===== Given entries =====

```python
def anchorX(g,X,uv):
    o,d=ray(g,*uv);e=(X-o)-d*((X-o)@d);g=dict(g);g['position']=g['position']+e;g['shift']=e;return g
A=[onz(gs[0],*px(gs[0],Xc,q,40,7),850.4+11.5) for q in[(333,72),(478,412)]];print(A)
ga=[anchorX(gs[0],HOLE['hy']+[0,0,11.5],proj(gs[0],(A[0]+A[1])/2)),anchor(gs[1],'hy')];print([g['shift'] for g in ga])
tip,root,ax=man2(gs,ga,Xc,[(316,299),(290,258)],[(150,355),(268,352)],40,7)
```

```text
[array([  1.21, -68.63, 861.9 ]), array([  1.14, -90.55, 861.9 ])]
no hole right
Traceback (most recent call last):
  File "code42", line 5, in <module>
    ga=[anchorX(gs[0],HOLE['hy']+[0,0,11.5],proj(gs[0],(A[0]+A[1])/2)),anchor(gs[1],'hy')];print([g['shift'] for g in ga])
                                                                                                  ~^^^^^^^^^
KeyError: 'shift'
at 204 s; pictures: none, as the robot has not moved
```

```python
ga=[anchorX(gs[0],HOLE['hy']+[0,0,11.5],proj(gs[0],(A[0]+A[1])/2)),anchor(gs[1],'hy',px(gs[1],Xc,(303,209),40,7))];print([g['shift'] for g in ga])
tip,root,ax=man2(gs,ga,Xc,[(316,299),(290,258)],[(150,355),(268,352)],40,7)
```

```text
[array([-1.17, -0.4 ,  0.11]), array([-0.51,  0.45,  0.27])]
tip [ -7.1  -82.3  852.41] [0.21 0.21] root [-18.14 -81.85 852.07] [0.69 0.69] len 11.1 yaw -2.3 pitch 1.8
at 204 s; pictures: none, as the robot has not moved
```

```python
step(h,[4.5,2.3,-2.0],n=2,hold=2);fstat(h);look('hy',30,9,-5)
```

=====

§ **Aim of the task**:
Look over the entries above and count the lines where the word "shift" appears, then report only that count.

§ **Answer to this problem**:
5